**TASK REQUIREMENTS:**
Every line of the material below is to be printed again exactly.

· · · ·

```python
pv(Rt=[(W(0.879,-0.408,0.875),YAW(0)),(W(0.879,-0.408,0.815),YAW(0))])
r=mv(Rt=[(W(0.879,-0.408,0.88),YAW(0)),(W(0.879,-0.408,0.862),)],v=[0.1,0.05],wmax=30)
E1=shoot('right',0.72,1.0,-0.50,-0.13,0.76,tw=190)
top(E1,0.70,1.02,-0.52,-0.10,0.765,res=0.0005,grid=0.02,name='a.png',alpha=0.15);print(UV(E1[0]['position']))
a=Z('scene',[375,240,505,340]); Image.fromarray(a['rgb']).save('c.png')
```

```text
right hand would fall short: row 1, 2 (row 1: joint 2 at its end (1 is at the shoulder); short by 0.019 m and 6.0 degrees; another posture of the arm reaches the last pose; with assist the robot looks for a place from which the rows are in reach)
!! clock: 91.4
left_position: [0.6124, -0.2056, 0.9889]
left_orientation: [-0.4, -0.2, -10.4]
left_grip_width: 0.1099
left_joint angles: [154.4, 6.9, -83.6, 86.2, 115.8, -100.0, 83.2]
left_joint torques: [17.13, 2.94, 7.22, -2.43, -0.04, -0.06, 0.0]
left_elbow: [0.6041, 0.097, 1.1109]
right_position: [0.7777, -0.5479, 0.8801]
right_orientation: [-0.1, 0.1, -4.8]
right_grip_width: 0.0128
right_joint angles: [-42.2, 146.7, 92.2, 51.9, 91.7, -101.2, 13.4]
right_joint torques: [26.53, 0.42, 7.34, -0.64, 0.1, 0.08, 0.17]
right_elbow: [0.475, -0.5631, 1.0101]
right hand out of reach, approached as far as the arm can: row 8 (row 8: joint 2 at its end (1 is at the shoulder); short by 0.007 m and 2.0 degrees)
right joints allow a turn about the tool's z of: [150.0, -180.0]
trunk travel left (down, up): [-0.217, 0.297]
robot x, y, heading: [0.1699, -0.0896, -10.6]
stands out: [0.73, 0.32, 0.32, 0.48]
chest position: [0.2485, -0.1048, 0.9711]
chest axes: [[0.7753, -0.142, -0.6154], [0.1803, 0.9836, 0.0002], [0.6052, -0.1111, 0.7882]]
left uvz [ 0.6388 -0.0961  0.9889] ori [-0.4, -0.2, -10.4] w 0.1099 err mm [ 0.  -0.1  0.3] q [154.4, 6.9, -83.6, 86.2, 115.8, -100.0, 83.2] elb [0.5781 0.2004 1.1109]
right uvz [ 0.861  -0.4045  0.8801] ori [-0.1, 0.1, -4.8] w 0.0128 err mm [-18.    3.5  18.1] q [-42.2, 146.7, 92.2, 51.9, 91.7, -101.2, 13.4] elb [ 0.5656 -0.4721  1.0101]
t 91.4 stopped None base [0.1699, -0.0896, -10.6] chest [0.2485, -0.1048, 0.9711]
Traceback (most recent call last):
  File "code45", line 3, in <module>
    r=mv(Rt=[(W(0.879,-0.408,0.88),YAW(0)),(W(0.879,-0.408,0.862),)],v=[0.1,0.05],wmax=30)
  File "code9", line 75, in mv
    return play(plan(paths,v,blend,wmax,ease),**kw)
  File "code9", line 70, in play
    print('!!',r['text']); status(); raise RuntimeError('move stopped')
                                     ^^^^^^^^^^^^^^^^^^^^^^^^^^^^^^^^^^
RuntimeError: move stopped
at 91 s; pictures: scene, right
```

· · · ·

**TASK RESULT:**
```python
pv(Rt=[(W(0.879,-0.408,0.875),YAW(0)),(W(0.879,-0.408,0.815),YAW(0))])
r=mv(Rt=[(W(0.879,-0.408,0.88),YAW(0)),(W(0.879,-0.408,0.862),)],v=[0.1,0.05],wmax=30)
E1=shoot('right',0.72,1.0,-0.50,-0.13,0.76,tw=190)
top(E1,0.70,1.02,-0.52,-0.10,0.765,res=0.0005,grid=0.02,name='a.png',alpha=0.15);print(UV(E1[0]['position']))
a=Z('scene',[375,240,505,340]); Image.fromarray(a['rgb']).save('c.png')
```

```text
right hand would fall short: row 1, 2 (row 1: joint 2 at its end (1 is at the shoulder); short by 0.019 m and 6.0 degrees; another posture of the arm reaches the last pose; with assist the robot looks for a place from which the rows are in reach)
!! clock: 91.4
left_position: [0.6124, -0.2056, 0.9889]
left_orientation: [-0.4, -0.2, -10.4]
left_grip_width: 0.1099
left_joint angles: [154.4, 6.9, -83.6, 86.2, 115.8, -100.0, 83.2]
left_joint torques: [17.13, 2.94, 7.22, -2.43, -0.04, -0.06, 0.0]
left_elbow: [0.6041, 0.097, 1.1109]
right_position: [0.7777, -0.5479, 0.8801]
right_orientation: [-0.1, 0.1, -4.8]
right_grip_width: 0.0128
right_joint angles: [-42.2, 146.7, 92.2, 51.9, 91.7, -101.2, 13.4]
right_joint torques: [26.53, 0.42, 7.34, -0.64, 0.1, 0.08, 0.17]
right_elbow: [0.475, -0.5631, 1.0101]
right hand out of reach, approached as far as the arm can: row 8 (row 8: joint 2 at its end (1 is at the shoulder); short by 0.007 m and 2.0 degrees)
right joints allow a turn about the tool's z of: [150.0, -180.0]
trunk travel left (down, up): [-0.217, 0.297]
robot x, y, heading: [0.1699, -0.0896, -10.6]
stands out: [0.73, 0.32, 0.32, 0.48]
chest position: [0.2485, -0.1048, 0.9711]
chest axes: [[0.7753, -0.142, -0.6154], [0.1803, 0.9836, 0.0002], [0.6052, -0.1111, 0.7882]]
left uvz [ 0.6388 -0.0961  0.9889] ori [-0.4, -0.2, -10.4] w 0.1099 err mm [ 0.  -0.1  0.3] q [154.4, 6.9, -83.6, 86.2, 115.8, -100.0, 83.2] elb [0.5781 0.2004 1.1109]
right uvz [ 0.861  -0.4045  0.8801] ori [-0.1, 0.1, -4.8] w 0.0128 err mm [-18.    3.5  18.1] q [-42.2, 146.7, 92.2, 51.9, 91.7, -101.2, 13.4] elb [ 0.5656 -0.4721  1.0101]
t 91.4 stopped None base [0.1699, -0.0896, -10.6] chest [0.2485, -0.1048, 0.9711]
Traceback (most recent call last):
  File "code45", line 3, in <module>
    r=mv(Rt=[(W(0.879,-0.408,0.88),YAW(0)),(W(0.879,-0.408,0.862),)],v=[0.1,0.05],wmax=30)
  File "code9", line 75, in mv
    return play(plan(paths,v,blend,wmax,ease),**kw)
  File "code9", line 70, in play
    print('!!',r['text']); status(); raise RuntimeError('move stopped')
                                     ^^^^^^^^^^^^^^^^^^^^^^^^^^^^^^^^^^
RuntimeError: move stopped
at 91 s; pictures: scene, right
```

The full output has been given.